Воистину омерзительное обвинение в “расизме”, брошенное Эйдельманом Астафьеву, остается фактически бездоказательным.
И немудрено. Ведь Эйдельман применил определение “расистские строки” к отрывку из рассказа “Ловля пескарей в Грузии”, в котором речь идет об осквернении в XII веке татаро-монголами грузинского православного храма в Гелати. А далее, передернув все, что можно было передернуть, автор продолжил:
“Удивляюсь молчанию казахов, бурятов. И кстати бы вспомнить тут других монголоидов — калмыков, крымских татар — как их в 1944 году из родных домов, степей, гор “раскосыми мордами в дерьмо”…”.

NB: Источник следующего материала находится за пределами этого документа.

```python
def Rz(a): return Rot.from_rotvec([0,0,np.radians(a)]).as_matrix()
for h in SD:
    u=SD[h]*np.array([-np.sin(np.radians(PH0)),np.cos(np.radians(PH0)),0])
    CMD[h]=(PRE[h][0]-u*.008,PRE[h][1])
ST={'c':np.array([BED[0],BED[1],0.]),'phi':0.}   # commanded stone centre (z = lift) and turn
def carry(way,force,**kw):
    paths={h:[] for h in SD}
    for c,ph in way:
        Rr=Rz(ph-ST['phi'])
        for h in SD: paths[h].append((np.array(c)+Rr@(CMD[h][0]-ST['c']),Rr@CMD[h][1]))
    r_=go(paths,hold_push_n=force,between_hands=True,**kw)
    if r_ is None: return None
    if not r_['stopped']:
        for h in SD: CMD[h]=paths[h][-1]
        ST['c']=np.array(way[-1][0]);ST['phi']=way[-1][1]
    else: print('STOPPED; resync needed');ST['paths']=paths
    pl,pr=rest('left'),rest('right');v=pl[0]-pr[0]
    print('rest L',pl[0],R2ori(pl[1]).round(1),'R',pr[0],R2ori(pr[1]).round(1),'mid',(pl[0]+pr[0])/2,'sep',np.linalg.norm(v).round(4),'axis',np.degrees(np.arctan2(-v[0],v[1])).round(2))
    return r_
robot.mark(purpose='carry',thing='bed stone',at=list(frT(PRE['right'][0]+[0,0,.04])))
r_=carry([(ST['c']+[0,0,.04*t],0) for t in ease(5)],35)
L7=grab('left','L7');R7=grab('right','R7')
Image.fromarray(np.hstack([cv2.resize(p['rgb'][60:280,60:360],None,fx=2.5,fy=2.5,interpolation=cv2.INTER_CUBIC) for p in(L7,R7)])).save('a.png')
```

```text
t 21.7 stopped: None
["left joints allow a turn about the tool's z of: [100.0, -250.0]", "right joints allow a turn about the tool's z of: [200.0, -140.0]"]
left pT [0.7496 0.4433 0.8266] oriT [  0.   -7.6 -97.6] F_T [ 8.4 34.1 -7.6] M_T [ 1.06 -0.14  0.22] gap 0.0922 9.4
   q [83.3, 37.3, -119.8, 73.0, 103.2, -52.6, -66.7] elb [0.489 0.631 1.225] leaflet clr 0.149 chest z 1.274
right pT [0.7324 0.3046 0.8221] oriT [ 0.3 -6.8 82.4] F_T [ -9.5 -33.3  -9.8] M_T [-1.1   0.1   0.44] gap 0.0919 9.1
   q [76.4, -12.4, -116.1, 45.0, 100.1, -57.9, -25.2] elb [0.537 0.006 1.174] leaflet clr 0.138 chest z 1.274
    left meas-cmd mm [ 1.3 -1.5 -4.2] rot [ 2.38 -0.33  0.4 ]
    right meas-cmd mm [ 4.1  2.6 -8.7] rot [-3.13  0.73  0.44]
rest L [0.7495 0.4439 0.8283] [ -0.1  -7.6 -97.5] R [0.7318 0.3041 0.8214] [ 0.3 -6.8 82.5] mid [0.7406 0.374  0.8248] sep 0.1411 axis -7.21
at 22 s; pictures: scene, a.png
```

Дескать, не молчите народы, ответьте на оскорбление ваших “предков”! Учитывая то, что сия переписка распространилась не только по Москве и Ленинграду, но и по столицам союзных республик, историк-провокатор вполне мог бы поставить и себе в заслугу алмаатинские погромы, произошедшие в конце того же 1986 года. И тувинские тоже. Астафьев, по словам Азадовского,
“куражился — подыгрывал себе, желая “сохранить образ”. Неужели он, умудренный жизнью, не знал, как дальше развиваются такие сценарии? Не понимал, что конфликт, начавшийся с оплеухи, может кончиться пулей? Что слово известного писателя подхватывают макашовы, зовущие к погрому? Не помнил Освенцим и Бабий Яр?”.

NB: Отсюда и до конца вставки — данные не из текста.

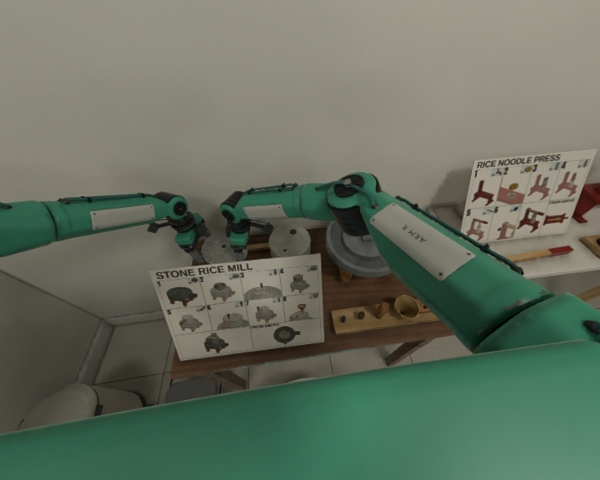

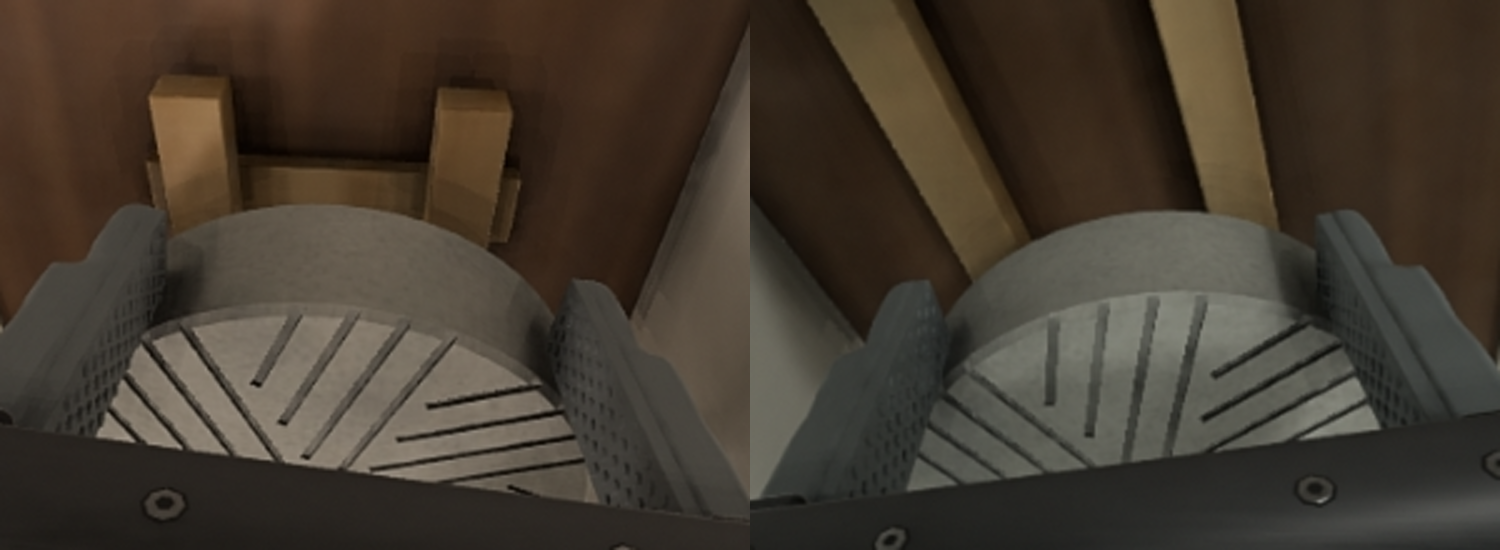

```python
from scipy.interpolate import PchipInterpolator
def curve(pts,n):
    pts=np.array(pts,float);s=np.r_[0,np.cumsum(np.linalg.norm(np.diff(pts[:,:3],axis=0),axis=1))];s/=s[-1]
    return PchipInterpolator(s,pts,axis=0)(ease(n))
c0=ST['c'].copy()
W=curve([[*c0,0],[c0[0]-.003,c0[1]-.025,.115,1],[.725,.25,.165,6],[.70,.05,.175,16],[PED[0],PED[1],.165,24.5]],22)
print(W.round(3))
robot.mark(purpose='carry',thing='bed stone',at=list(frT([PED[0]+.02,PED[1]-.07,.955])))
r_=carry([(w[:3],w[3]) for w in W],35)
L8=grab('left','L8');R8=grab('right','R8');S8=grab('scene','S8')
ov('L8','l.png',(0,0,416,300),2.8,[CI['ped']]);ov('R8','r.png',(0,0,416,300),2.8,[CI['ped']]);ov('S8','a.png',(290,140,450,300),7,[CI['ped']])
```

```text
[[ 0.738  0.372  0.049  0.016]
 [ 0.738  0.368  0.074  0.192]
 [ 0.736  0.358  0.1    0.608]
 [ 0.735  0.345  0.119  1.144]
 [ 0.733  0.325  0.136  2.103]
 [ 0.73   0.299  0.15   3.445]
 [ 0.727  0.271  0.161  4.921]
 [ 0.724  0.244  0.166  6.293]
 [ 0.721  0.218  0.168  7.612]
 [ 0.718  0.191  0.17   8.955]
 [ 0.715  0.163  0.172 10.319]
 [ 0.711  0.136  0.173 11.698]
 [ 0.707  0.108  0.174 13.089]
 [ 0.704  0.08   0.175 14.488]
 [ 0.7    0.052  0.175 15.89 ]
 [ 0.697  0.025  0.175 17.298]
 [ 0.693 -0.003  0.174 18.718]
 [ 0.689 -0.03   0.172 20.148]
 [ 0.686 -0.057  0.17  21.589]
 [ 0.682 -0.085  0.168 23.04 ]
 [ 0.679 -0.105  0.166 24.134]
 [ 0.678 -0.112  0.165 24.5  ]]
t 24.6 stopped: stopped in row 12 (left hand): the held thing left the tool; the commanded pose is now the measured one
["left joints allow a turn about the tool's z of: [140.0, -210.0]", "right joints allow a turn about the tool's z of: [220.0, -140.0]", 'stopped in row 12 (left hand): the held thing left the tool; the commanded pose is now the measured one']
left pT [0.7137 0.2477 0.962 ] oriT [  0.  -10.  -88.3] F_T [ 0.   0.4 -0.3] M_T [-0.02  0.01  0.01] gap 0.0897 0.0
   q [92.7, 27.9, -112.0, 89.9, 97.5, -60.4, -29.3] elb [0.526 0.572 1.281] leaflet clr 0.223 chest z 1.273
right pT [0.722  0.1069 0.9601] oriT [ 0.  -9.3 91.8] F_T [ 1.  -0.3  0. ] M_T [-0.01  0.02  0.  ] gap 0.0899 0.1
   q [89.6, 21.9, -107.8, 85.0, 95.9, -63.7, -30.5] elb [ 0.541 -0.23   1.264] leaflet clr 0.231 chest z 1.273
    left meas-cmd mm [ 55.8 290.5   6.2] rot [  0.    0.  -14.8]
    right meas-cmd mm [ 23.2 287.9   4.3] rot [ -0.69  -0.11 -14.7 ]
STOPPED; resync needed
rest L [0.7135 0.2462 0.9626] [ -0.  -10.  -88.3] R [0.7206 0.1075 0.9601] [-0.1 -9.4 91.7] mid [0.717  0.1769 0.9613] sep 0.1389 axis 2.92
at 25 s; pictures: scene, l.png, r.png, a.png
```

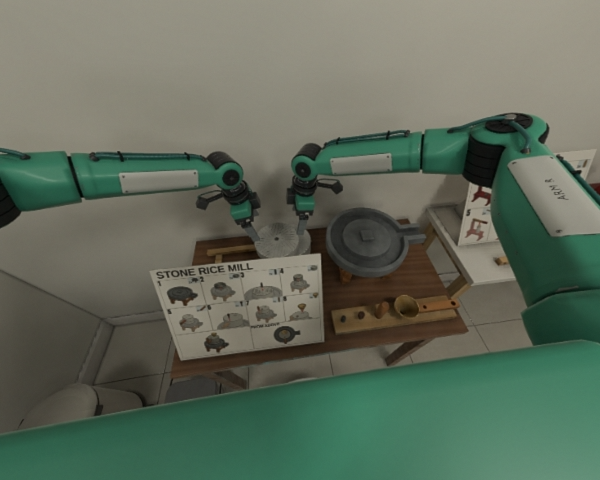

Такова демагогическая логика Азадовского.
Уж лучше бы он вспомнил расстрел на берегу Валдая на глазах жены и детей выдающегося русского публициста Михаила Осиповича Меньшикова, объявленного вне закона после известного декрета 1918 года об антисемитизме. Вспомнил бы расстрелянных и невесть где зарытых людях из “Союза русского народа”, вспомнил судьбы крестьянских поэтов, кстати, героев многочисленных публикаций нашего автора, также осужденных в том числе по статье “антисемитизм”. Эти действия, причем доведенные до конечного результата, в корне отличались от мифических “погромов”, из которых наш автор только и смог вспомнить приснопамятный
“черносотенный шабаш, устроенный 18 января 1990 года в ЦДЛ, когда погромщики пытались сорвать собрание “Апреля” (движение писателей в поддержку перестройки), и возникшее вслед за этим “дело Осташвили”.
И, кстати, не мог автор “Переписки из двух углов Империи” не знать о том, что весь этот “шабаш” был изначально спровоцирован публичным поведением самих “апрелевцев” на сцене, как и то, что единственной настоящей жертвой сего “погрома” стал Константин Осташвили, убиенный в тюрьме.